By mid-October… time went faster then… I’d gotten a new job. Ever restless, I wanted to move up in the (Pacific Northwest part of) the world, so the next logical step was the copy shop. Not Kinko’s, with its color copiers and 11” x 17” paper, but a respectable outfit nonetheless: wood-paneled, homegrown. Kleen Copy (or at least that’s how I spelled it) was situated in the confusing part of downtown as it bleached out into Lake Oswego. I was a typesetter. My boss was a cheery, pretty, frizzy-haired native Oregonian with a space between her teeth. Her name was Zale, which added to her general sparkliness in my memory, if also ambient proximity to Orange Julius and the Cracker Barrel. Todd plugged away at his craft books, learning such marketable skills as Quark XPress and polymer-clay modeling for fun and profit — becoming ever more entangled in the craft-sex world of north central Oregon — while I clicked around in Pagemaker and regularly failed to proofread, causing Zale to once have to repeat a whole offset job. I was not reaching my potential. One night, stoned, I calculated by hand how long it would take, given compounding interest of 8% (it seemed like a reasonable figure) for $1,000 I didn’t have to become $10,000. Thirty-three years. This was how rich people did it.

November: “I am starting to feel defeated. Like there isn’t anything special to look forward to in life. Like things aren’t going to go specially for me just because I’m me.”

I had $500 in the bank and spent a lot of time on buses, looking at the sky. The pinky rust-red of fall dissolved into the mist of December, when the Sellwood bridge floats off over the river and disappears. I knew there were people worse off. On the way to Tacoma to take my GREs, I met a boy whose six-year-old brother had burned his family’s house down. That was the sole train ride I took the entire time I was in the Northwest, and we were delayed for four hours because someone had stepped out in front of us.

I sent out 80 resumes, not one to Wieden+Kennedy. Kleen Copy was replaced by another “real job” — ambition is a rough master — this one as a marketing assistant, meaning that I had to know how to de-jam the photocopier. Of course there were moments of luxury and relative concentration: a three-day Franklin Organizer seminar at the Hilton where I ran into Harold R., general manager, an old heartthrob from high school. And one night, dinner through a friend at the house of an eminent Portland family, the McCalls. A son of theirs was in Africa. The next day I changed toner cartridges and wondered why rich people always got the good volunteer jobs.
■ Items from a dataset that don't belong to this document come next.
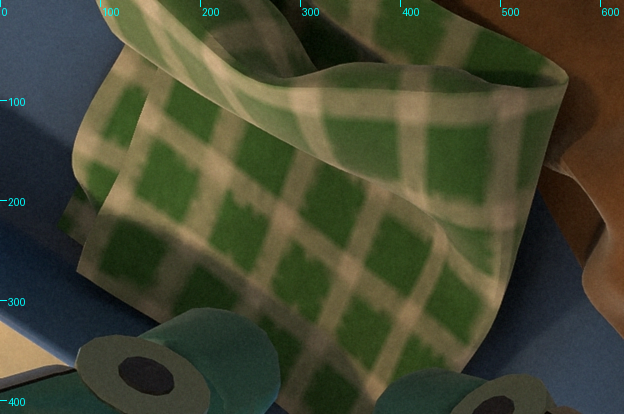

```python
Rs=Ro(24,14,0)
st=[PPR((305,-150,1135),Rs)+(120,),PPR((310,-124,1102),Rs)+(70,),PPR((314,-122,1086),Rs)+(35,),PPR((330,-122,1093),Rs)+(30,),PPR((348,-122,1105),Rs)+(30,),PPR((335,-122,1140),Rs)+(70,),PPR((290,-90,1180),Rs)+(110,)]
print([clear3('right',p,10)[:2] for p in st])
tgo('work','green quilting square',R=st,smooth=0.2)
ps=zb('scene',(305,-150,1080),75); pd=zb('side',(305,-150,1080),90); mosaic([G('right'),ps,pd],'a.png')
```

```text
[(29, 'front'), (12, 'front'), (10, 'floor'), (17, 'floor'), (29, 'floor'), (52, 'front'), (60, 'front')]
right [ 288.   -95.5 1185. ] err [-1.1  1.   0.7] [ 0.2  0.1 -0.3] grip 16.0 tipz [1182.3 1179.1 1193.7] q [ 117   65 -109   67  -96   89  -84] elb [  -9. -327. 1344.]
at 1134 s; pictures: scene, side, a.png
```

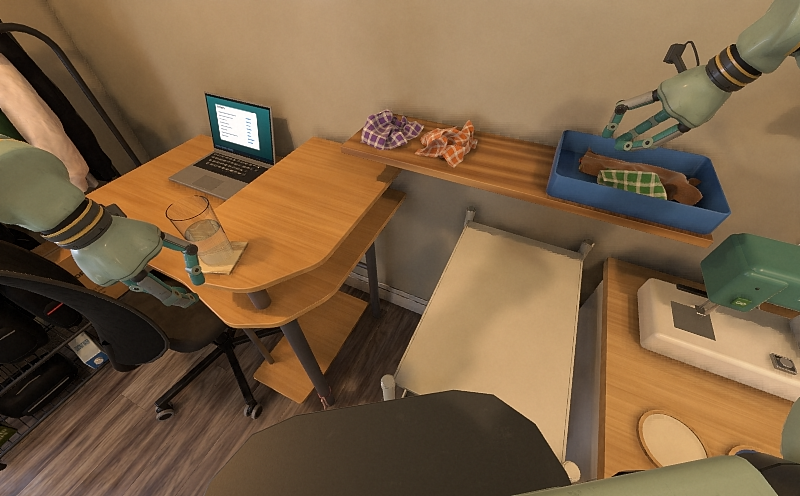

In the blue-green spring, the worst earthquake since the 1960s. I didn’t get into grad school. By the time the white-and-pink trees were in bloom in Tom McCall Waterfront Park, I had miraculously gotten a job offer from a prep school outside of Chicago, a connection through one of Todd’s friends. I had wanted to be back in school. Before I left Portland, I got my nose pierced. I would have gotten a tattoo (on my lower back? maybe at the bottom of my neck, between my shoulder blades?), but I didn’t know what to write.

The whole year in Portland was freakishly memorable (maybe it was the light?) but the one picture that stays with me isn’t really an event, it’s a parking lot, somewhere in Lake Oswego where I worked for a week or two at a coupon insert company. I don’t know what I was doing there, I guess waiting for the bus. There are pine trees in the median and rhododendrons. Some projection of loneliness + freedom. Potential + emptiness. I had just done it. I had just done it and there I was in the over-large empty parking lot, in the semi-industrial part of Lake Oswego, where the trees are too big for their medians and everything’s wet, and there’s nothing to do but be there and wait for the bus and consider the promise and the lie that is the future.

It’s been 16 years. Federal minimum wage is now $6.55. On July 24, 2009 it will go up to $7.25, though of course certain states set their own minimums. Oregon’s is now $8.40 — one of the highest in the country. To me it seems like a fair wage, but I’m old now. I’m writing this for nothing.